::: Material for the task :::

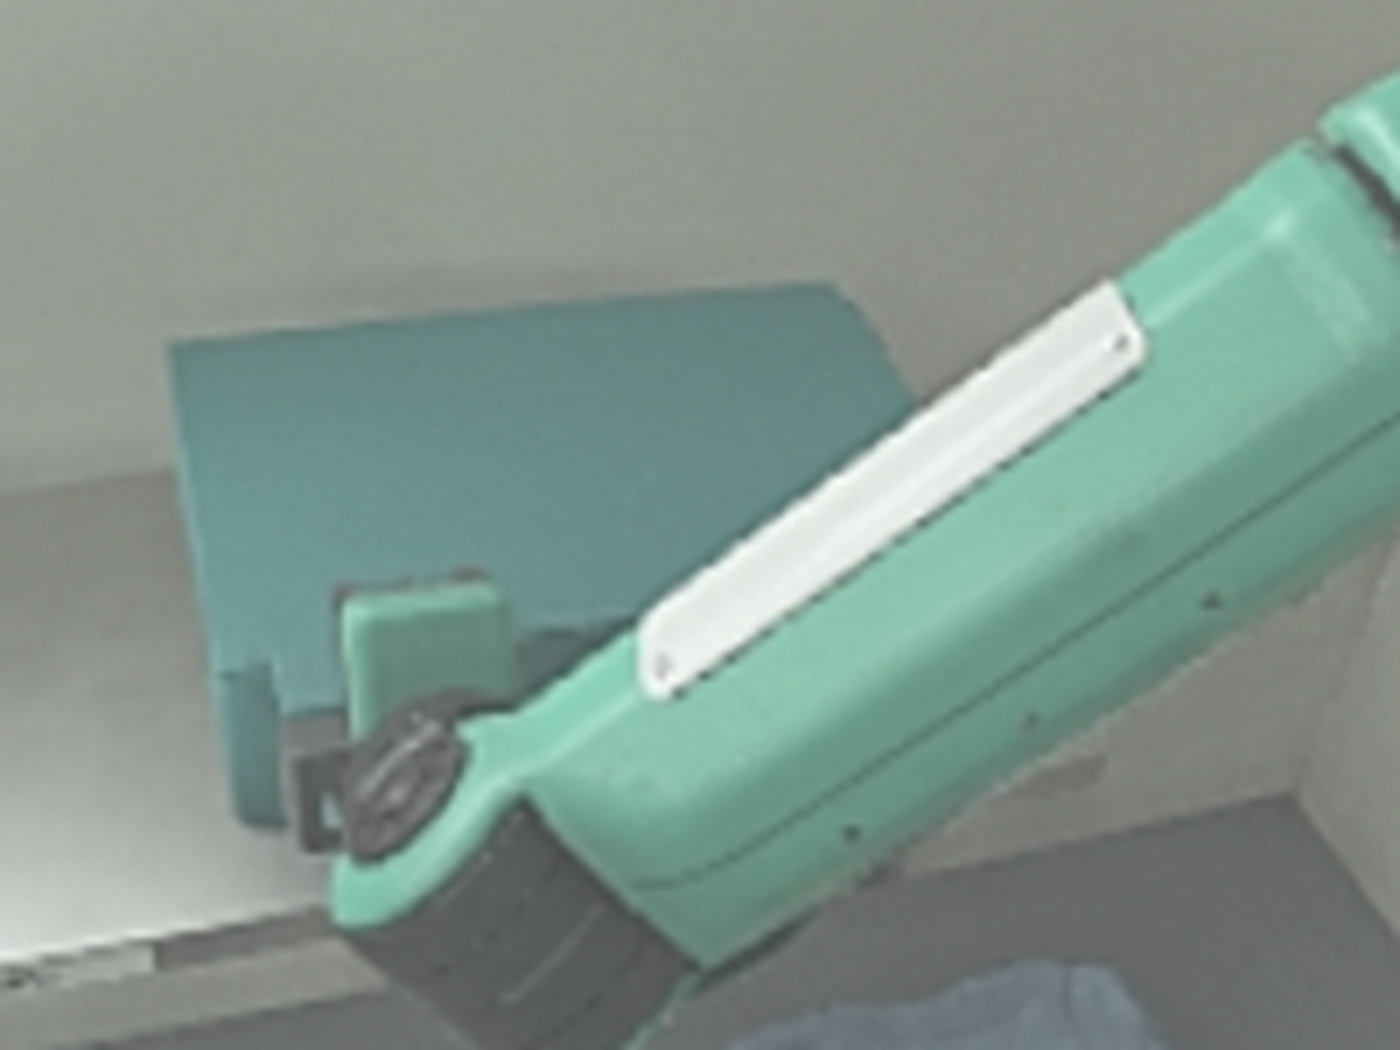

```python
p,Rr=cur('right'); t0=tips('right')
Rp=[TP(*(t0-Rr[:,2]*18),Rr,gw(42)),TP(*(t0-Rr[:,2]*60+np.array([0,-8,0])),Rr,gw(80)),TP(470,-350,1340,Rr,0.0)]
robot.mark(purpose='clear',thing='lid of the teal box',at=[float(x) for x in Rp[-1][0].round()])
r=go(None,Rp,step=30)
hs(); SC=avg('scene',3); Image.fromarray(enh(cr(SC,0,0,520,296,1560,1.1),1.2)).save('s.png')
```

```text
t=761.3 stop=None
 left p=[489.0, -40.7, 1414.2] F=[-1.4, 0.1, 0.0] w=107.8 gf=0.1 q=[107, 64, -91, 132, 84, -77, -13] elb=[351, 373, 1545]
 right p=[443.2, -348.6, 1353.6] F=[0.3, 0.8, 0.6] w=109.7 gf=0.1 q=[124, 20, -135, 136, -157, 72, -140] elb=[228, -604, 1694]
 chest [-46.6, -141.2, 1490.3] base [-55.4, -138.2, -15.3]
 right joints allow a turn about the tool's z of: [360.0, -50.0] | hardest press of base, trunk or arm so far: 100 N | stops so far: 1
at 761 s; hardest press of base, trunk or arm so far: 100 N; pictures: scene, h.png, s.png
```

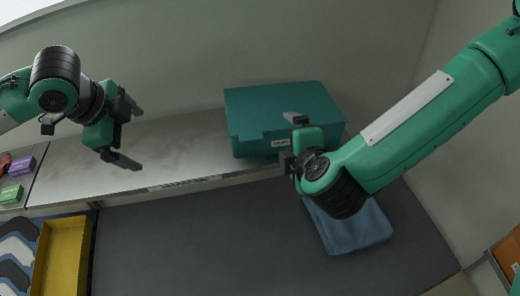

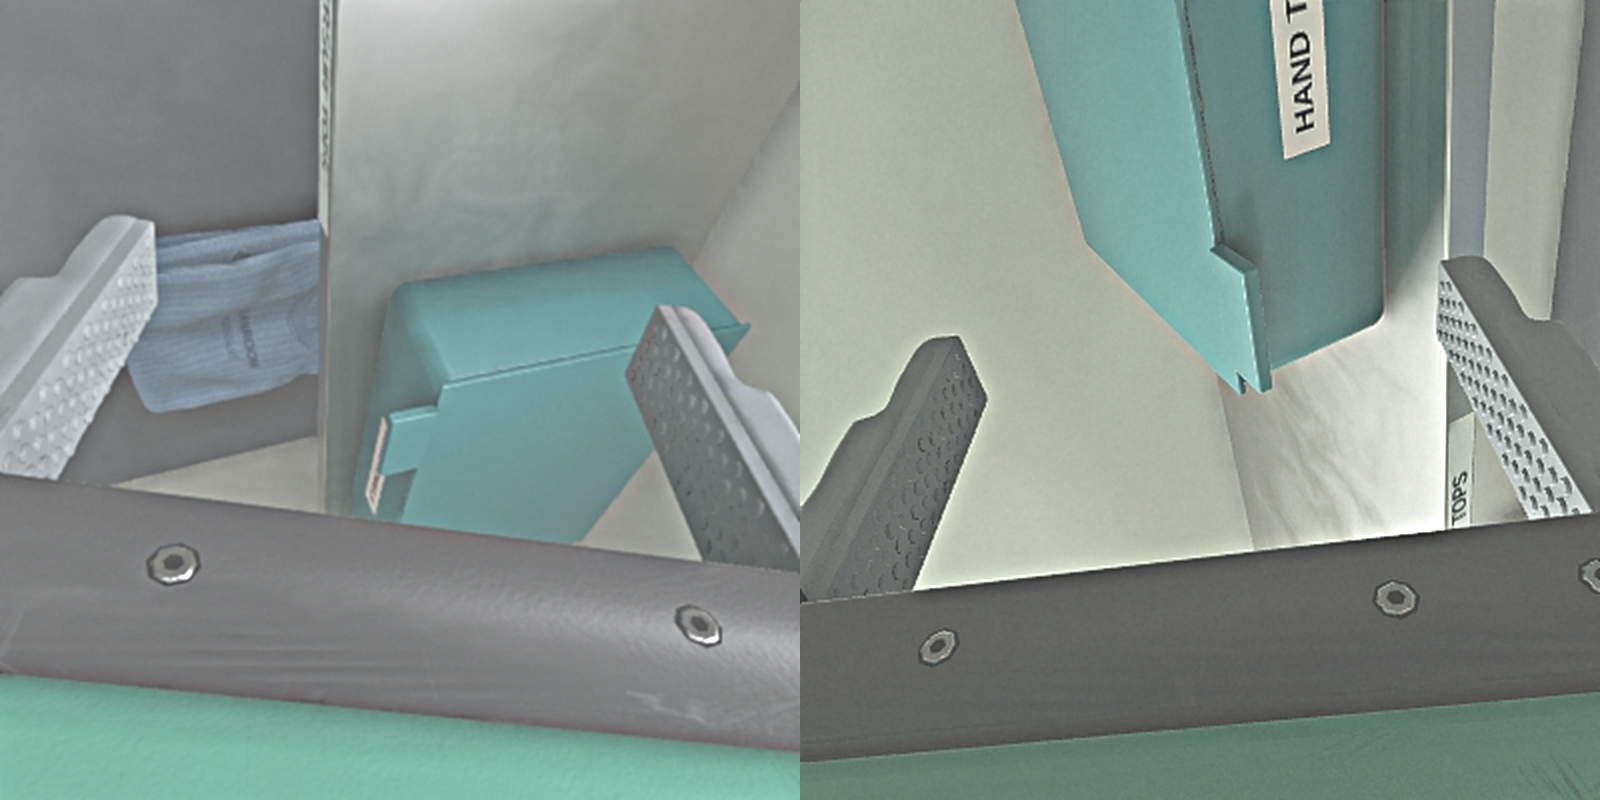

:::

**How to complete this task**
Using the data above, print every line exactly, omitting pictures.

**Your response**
```python
p,Rr=cur('right'); t0=tips('right')
Rp=[TP(*(t0-Rr[:,2]*18),Rr,gw(42)),TP(*(t0-Rr[:,2]*60+np.array([0,-8,0])),Rr,gw(80)),TP(470,-350,1340,Rr,0.0)]
robot.mark(purpose='clear',thing='lid of the teal box',at=[float(x) for x in Rp[-1][0].round()])
r=go(None,Rp,step=30)
hs(); SC=avg('scene',3); Image.fromarray(enh(cr(SC,0,0,520,296,1560,1.1),1.2)).save('s.png')
```

```text
t=761.3 stop=None
 left p=[489.0, -40.7, 1414.2] F=[-1.4, 0.1, 0.0] w=107.8 gf=0.1 q=[107, 64, -91, 132, 84, -77, -13] elb=[351, 373, 1545]
 right p=[443.2, -348.6, 1353.6] F=[0.3, 0.8, 0.6] w=109.7 gf=0.1 q=[124, 20, -135, 136, -157, 72, -140] elb=[228, -604, 1694]
 chest [-46.6, -141.2, 1490.3] base [-55.4, -138.2, -15.3]
 right joints allow a turn about the tool's z of: [360.0, -50.0] | hardest press of base, trunk or arm so far: 100 N | stops so far: 1
at 761 s; hardest press of base, trunk or arm so far: 100 N; pictures: scene, h.png, s.png
```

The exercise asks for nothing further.